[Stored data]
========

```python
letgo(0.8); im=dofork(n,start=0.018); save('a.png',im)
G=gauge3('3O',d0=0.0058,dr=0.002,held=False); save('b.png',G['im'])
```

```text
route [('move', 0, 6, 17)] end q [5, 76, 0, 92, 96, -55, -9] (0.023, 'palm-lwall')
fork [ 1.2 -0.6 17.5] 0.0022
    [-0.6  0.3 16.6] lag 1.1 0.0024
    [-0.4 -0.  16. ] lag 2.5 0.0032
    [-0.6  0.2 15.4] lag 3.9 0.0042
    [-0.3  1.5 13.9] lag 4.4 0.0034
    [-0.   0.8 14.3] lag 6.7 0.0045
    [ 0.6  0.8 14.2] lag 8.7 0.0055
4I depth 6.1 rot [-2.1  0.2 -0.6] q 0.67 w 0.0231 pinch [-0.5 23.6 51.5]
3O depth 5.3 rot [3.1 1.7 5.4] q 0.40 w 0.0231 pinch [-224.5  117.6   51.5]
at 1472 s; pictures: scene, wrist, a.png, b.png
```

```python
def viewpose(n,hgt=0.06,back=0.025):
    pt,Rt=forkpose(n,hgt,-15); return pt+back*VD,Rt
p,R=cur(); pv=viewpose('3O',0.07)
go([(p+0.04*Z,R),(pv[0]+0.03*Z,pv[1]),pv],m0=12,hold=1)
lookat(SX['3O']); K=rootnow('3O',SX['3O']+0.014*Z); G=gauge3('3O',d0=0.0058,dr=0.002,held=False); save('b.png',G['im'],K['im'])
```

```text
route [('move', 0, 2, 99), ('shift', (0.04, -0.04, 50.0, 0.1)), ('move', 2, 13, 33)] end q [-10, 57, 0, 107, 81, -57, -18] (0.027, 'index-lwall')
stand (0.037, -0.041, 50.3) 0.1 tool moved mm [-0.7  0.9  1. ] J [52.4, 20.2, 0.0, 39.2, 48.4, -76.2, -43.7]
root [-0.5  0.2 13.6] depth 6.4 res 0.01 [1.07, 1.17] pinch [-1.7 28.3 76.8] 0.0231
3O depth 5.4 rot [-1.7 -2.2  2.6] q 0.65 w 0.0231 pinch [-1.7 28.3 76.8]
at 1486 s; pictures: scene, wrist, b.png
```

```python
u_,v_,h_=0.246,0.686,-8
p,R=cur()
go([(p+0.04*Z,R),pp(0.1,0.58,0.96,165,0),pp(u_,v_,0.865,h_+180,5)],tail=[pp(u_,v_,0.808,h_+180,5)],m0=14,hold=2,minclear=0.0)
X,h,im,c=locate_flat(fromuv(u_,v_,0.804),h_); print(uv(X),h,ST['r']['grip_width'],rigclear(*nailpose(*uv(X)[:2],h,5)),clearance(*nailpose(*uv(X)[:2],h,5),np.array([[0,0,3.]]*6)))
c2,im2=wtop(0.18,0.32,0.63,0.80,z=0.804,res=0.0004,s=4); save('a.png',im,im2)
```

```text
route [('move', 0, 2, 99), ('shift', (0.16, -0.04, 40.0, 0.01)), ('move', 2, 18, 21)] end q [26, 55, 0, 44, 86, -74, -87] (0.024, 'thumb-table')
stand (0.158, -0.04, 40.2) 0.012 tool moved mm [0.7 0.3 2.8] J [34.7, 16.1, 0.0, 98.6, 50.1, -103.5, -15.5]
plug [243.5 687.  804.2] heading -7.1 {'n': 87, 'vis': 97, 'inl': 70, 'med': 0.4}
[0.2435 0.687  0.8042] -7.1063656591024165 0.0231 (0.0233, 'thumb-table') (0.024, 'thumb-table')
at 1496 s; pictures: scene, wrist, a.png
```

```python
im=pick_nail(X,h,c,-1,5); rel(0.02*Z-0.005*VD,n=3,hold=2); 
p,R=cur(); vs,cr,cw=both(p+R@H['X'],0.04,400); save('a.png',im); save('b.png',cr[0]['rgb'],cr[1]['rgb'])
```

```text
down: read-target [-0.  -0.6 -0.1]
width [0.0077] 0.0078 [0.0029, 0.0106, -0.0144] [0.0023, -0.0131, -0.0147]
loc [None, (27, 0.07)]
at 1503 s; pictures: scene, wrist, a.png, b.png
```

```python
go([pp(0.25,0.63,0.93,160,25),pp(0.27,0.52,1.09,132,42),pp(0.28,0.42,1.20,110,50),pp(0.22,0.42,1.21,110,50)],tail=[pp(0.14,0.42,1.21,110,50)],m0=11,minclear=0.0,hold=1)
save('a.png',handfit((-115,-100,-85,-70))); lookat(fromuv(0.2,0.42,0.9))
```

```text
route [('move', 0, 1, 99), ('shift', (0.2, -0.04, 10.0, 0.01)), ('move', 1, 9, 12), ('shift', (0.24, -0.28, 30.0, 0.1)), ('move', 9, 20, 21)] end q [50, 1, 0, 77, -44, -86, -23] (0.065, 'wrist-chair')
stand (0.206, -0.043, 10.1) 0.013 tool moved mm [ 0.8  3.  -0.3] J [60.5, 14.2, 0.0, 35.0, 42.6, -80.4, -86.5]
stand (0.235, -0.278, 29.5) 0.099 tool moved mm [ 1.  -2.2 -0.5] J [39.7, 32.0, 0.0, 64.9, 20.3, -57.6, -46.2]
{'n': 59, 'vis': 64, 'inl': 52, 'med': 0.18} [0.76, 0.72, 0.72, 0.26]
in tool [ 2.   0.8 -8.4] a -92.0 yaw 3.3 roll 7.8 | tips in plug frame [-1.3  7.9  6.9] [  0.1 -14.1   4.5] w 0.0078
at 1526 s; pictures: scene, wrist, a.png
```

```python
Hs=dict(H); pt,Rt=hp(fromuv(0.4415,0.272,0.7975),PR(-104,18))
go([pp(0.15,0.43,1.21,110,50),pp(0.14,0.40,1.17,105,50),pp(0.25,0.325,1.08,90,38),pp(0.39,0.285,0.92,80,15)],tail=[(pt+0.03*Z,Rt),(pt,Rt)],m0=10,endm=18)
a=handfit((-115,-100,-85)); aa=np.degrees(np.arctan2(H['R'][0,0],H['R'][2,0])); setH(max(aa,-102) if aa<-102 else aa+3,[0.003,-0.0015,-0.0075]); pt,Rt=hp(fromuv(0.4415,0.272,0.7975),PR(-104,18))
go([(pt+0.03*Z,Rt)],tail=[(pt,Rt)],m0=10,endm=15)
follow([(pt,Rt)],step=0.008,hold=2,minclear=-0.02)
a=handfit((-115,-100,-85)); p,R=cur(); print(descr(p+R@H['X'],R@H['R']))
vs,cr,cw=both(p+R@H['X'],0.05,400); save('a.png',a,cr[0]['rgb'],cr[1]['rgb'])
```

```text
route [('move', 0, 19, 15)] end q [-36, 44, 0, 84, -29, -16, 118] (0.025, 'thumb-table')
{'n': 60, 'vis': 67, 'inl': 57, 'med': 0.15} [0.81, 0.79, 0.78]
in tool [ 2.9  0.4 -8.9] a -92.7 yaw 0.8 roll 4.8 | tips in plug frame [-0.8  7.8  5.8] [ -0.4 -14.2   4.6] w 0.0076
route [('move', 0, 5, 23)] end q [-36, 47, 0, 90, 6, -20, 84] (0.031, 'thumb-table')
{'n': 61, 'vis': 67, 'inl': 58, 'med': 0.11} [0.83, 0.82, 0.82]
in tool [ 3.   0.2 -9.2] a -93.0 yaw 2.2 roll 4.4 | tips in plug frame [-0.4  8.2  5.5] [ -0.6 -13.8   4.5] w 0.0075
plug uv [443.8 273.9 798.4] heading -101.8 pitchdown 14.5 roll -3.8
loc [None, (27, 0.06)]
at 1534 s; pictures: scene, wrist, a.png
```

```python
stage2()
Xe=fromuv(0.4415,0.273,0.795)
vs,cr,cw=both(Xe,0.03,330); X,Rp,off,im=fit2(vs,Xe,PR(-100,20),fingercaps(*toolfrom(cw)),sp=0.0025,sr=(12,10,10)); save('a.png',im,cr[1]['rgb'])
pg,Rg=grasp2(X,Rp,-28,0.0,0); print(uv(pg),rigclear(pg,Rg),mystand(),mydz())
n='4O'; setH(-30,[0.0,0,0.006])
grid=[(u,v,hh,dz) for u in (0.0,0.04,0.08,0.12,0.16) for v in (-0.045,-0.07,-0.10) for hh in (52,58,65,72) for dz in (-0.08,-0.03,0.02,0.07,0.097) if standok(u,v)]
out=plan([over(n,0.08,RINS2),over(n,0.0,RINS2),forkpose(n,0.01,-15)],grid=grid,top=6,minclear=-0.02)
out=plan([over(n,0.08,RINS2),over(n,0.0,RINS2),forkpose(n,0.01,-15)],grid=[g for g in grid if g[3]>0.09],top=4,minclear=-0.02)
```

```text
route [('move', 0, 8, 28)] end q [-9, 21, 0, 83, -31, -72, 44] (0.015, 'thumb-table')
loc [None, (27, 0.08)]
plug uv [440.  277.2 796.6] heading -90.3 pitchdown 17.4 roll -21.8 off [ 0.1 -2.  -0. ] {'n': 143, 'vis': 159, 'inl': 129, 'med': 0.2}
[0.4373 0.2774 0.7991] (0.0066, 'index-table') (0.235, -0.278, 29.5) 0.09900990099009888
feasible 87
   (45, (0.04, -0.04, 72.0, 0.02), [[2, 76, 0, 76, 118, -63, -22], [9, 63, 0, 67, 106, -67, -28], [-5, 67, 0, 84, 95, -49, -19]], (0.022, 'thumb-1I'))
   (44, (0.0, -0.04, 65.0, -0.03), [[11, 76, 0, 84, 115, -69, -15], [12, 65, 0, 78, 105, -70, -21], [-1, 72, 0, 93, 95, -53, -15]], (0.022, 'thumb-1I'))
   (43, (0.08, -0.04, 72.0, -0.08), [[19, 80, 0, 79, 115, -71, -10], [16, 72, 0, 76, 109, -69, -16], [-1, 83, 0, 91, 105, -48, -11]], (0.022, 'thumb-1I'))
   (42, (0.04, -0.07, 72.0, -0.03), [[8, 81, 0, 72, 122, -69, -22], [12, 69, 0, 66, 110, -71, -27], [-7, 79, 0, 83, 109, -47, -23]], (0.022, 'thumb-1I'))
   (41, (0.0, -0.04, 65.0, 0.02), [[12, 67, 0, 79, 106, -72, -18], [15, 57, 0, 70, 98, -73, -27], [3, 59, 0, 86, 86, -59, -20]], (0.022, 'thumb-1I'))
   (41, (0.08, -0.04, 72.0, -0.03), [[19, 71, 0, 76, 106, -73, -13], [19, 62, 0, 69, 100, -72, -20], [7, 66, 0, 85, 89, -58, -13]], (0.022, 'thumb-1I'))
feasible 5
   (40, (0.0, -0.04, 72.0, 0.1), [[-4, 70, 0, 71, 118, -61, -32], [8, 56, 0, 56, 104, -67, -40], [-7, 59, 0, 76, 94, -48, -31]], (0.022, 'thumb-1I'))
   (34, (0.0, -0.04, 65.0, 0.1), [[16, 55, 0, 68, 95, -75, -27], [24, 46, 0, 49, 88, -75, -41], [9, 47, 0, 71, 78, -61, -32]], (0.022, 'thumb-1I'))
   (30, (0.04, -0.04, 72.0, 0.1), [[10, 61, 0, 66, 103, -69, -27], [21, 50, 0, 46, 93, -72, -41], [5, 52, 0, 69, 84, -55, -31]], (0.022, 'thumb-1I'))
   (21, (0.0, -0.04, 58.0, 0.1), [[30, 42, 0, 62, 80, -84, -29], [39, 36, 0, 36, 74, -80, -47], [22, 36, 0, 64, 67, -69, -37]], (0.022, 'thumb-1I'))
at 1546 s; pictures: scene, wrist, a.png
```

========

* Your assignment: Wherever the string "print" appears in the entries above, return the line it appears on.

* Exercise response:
X,h,im,c=locate_flat(fromuv(u_,v_,0.804),h_); print(uv(X),h,ST['r']['grip_width'],rigclear(*nailpose(*uv(X)[:2],h,5)),clearance(*nailpose(*uv(X)[:2],h,5),np.array([[0,0,3.]]*6)))
a=handfit((-115,-100,-85)); p,R=cur(); print(descr(p+R@H['X'],R@H['R']))
pg,Rg=grasp2(X,Rp,-28,0.0,0); print(uv(pg),rigclear(pg,Rg),mystand(),mydz())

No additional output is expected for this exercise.